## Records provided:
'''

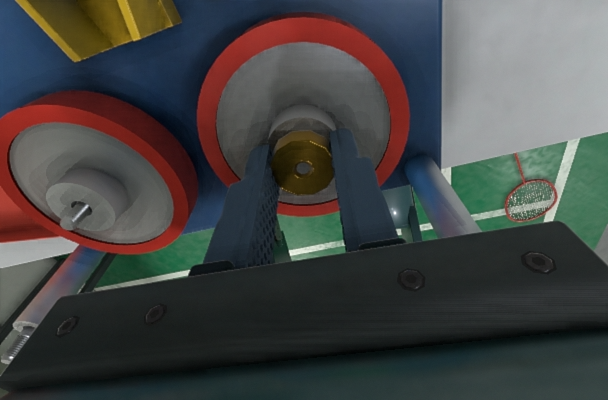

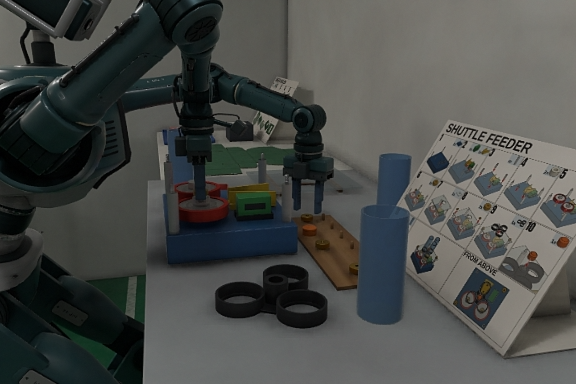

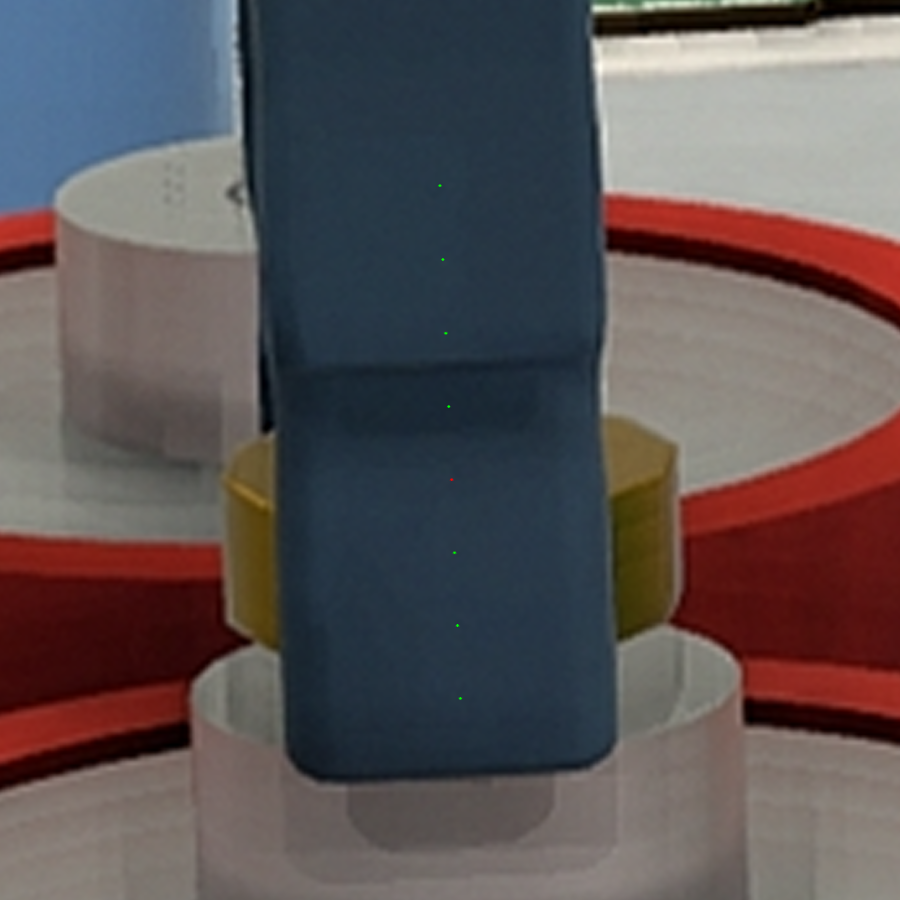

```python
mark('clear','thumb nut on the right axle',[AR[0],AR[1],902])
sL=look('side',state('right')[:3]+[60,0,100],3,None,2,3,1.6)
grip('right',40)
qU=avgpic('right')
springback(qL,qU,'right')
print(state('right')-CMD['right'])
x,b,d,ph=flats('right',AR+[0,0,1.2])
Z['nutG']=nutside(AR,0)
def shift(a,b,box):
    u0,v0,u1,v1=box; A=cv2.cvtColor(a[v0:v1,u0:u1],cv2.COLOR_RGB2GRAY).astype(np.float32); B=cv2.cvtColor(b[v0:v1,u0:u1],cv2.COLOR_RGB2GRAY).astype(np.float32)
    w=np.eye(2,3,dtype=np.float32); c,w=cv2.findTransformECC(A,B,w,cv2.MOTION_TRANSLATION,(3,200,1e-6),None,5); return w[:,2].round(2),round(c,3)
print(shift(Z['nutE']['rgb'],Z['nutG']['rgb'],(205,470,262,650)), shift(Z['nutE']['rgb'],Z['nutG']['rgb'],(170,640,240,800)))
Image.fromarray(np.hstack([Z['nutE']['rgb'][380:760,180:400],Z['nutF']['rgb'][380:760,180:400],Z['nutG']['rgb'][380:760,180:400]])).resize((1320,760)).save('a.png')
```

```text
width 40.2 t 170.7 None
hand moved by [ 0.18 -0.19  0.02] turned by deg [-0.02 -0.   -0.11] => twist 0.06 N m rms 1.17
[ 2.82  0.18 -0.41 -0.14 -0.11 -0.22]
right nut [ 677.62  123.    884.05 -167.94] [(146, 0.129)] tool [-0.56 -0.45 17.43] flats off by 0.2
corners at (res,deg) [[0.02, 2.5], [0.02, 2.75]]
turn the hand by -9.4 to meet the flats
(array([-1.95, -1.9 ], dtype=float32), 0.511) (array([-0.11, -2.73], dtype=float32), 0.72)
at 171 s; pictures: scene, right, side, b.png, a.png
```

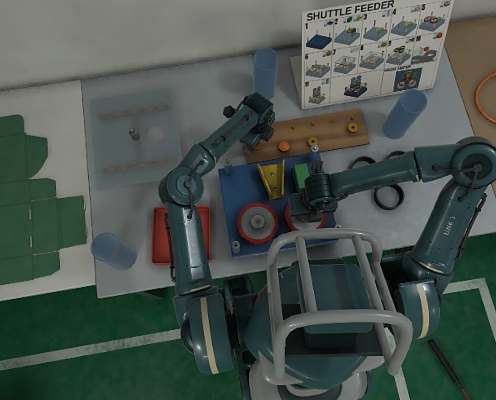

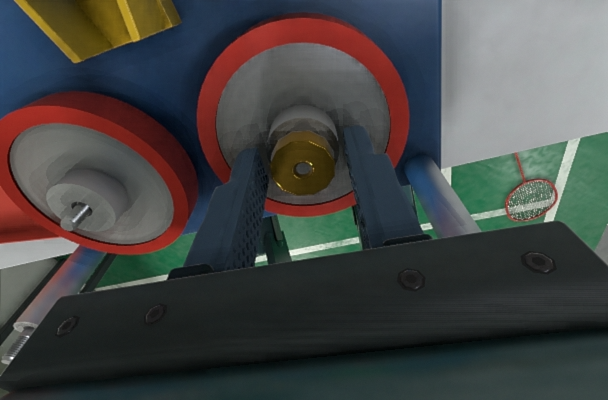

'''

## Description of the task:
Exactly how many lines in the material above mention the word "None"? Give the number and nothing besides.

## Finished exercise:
3